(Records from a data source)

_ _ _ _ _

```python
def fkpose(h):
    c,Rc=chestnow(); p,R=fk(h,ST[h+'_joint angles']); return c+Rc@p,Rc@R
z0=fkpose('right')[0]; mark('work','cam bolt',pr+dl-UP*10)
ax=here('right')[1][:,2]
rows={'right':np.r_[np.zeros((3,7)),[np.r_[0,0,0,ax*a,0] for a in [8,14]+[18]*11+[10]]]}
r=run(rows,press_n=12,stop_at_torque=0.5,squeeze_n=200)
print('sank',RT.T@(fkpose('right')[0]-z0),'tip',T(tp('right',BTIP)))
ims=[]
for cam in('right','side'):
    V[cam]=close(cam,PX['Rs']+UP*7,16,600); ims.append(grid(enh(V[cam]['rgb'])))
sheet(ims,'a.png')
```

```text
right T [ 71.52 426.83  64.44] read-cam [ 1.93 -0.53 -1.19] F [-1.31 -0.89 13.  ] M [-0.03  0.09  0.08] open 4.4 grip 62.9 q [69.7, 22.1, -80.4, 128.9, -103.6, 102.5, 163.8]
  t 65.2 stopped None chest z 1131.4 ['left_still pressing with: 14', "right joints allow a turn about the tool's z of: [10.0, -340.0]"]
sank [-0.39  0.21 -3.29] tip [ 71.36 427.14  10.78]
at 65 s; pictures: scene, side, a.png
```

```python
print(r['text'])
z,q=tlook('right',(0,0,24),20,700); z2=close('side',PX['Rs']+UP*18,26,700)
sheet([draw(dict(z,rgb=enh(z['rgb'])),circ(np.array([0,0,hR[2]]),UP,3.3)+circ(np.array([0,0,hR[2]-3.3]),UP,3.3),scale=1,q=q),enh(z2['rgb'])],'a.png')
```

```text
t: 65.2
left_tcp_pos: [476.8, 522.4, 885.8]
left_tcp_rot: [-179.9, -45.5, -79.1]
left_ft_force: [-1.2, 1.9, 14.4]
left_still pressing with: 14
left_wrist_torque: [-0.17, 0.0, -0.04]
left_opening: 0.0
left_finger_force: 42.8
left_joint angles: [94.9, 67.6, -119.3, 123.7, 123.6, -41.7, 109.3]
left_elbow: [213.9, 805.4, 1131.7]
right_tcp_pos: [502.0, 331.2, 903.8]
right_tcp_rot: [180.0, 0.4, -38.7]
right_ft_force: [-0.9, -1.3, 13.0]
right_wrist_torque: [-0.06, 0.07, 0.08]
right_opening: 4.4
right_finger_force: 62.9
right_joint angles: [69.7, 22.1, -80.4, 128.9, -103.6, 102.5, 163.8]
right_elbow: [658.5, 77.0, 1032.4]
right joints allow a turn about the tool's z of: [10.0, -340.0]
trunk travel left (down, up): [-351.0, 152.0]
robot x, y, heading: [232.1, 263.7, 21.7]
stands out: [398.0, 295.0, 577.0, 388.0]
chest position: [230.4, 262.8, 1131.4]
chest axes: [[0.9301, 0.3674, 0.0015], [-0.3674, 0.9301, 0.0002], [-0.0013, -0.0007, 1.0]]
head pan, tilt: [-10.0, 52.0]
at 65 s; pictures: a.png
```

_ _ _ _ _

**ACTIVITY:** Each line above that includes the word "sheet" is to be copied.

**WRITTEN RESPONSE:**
sheet(ims,'a.png')
sheet([draw(dict(z,rgb=enh(z['rgb'])),circ(np.array([0,0,hR[2]]),UP,3.3)+circ(np.array([0,0,hR[2]-3.3]),UP,3.3),scale=1,q=q),enh(z2['rgb'])],'a.png')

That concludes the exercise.